Вернулись они перед самым ужином. Первым пришел Сергей Александрович. Он подошел к моей кровати и, оглянувшись, пробормотал:
– Знаете, хорошо, что вас не было. Лектор вам уделил много времени.
Я сумрачно произнес:
– Предвидел.
Вскоре явились и остальные. Надо сказать, что все проявили подчеркнуто деликатную сдержанность. Никто обо мне не упомянул. Один только Ивлев насмешливо пялился своими прищуренными гляделками, и было видно, как ему трудно давить распиравшие его страсти.
Терпение ему изменило гораздо быстрее, чем я ожидал, хватило едва ли на полчаса.
Он неожиданно усмехнулся, потом осведомился:
– Ну как? Прошла голова? Уже не болит?
Я сухо ответил:
– Спасибо. Полегче.
Он торжествующе заметил:
– Ну, слава богу. Приятно слышать. Она у вас вовремя заболела.
Я ощутил, как во мне закипает неуправляемая злость. И резко бросил:
– Да, она знает, что и когда ей надо делать.
Ивлев вздохнул:
– Ничего не скажешь – самоуверенный вы человек. Но жаль, что не послушали лекцию. Вам было бы полезно послушать. Больше, чем кому бы то ни было.
Я посмотрел на всех остальных, с которыми провел в этой комнате четыре изнурительных месяца. Все они в рот воды набрали. Все прятали от меня глаза. После затянувшейся паузы моряк примирительно пробурчал:
– Все люди совершают ошибки. Главное: сделать верные выводы.
– Да, – неуверенно подтвердил финансовый авторитет, – вы правы. Партия неоднократно подчеркивала, что критика – движущая сила.
Ивлев покачал головой. Потом назидательно произнес:
– Все это так. Но есть различие между ошибкой и откровенной идеологической диверсией.
И, посмотрев на меня в упор, веско добавил:
– А вам советую: не отмалчивайтесь. Позиция ложная. Она до добра не доведет.
В эту минуту меня переклинило. И вся моя хваленая выдержка, которую я старательно пестовал все эти невыносимые месяцы, помня, что в ней мой единственный шанс выжить, подняться и уцелеть, вырваться из опостылевших стен, вернуть себе отнятый у меня когда-то принадлежавший мне мир, – вся она рухнула за мгновение. Словно ее никогда и не было. И ничего во мне не осталось, кроме одной этой черной ярости. Свистящим шепотом я спросил:
– И кто ж тебе поручил, сучонок, давать мне советы? А ну колись.
Он так опешил, что не нашелся, что мне ответить. Как будто забыл родной свой язык. До единого слова. Стремительно выбежал из палаты.

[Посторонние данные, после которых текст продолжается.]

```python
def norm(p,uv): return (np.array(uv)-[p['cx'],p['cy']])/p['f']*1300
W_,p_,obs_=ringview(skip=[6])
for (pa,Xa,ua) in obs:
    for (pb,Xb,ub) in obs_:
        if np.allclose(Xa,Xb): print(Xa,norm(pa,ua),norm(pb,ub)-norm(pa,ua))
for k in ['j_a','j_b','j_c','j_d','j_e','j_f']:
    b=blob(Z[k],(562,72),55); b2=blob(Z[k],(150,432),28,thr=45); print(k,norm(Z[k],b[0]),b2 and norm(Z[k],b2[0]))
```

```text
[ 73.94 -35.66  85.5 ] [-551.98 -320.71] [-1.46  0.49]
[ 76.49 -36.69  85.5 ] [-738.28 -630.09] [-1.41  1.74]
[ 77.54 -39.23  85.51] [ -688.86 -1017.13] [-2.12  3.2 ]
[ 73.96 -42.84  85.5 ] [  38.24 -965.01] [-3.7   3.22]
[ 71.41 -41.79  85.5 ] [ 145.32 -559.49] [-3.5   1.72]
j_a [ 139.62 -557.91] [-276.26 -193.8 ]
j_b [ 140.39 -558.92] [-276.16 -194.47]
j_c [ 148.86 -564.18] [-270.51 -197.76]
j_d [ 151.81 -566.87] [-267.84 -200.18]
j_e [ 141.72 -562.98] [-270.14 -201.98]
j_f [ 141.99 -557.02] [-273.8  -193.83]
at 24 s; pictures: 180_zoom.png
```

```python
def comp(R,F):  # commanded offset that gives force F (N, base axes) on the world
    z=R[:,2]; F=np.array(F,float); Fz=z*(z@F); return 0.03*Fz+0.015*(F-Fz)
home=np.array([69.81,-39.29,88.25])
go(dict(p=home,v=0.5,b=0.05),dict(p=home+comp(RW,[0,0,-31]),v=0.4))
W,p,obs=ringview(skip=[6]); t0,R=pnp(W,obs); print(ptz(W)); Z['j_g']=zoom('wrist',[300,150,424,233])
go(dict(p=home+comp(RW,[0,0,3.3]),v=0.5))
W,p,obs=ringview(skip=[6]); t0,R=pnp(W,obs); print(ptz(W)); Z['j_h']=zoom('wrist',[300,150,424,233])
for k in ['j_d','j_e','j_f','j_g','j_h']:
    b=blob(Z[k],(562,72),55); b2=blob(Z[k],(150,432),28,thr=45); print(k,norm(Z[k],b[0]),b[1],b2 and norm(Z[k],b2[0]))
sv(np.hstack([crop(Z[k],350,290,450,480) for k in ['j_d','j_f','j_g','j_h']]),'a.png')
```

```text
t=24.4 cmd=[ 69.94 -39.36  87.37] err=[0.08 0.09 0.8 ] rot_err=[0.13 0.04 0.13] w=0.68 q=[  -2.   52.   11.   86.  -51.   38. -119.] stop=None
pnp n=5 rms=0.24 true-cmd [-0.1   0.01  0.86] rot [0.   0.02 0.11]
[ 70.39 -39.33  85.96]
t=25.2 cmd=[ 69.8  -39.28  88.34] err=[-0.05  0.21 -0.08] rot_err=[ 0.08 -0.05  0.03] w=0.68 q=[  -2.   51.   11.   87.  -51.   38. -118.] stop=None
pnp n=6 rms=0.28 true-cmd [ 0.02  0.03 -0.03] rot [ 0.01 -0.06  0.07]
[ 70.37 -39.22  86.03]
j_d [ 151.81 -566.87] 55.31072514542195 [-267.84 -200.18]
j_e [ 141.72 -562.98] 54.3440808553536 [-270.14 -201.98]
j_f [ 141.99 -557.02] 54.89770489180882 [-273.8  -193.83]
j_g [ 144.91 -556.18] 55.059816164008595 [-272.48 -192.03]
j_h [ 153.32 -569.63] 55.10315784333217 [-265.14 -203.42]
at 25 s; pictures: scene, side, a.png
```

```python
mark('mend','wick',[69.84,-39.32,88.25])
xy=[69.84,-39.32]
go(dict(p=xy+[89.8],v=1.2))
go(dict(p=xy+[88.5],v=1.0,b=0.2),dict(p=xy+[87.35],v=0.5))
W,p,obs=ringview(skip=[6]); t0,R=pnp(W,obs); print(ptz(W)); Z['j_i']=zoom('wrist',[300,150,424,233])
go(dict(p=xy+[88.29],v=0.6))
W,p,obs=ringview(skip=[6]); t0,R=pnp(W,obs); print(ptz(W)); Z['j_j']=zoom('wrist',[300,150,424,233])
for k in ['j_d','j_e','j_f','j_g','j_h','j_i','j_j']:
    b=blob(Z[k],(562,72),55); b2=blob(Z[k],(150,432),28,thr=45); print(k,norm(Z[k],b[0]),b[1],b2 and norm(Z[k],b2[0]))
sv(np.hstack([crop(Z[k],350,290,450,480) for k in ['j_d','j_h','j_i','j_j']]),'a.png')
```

Никто из оставшихся не проронил ни звука. Но повисшая пауза вдруг обрела какую-то тяжесть, какой-то астрономический вес. Казалось, он вытесняет воздух, в палате стало тесно и душно.
Кто-то уставился в потолок, кто-то усердно листал газету, каждый искал себе занятие, которое могло облегчить эту пудовую тишину. Я медленно вышел в коридор, прошел к гардеробной, спустился в парк. И долго блуждал по пустым аллейкам, пытаясь восстановить равновесие.
В парке я никого не встретил. Только в одной из его беседок слышались голоса доминошников. Вскоре стемнело, они разошлись. Мне повезло, никого не увидел.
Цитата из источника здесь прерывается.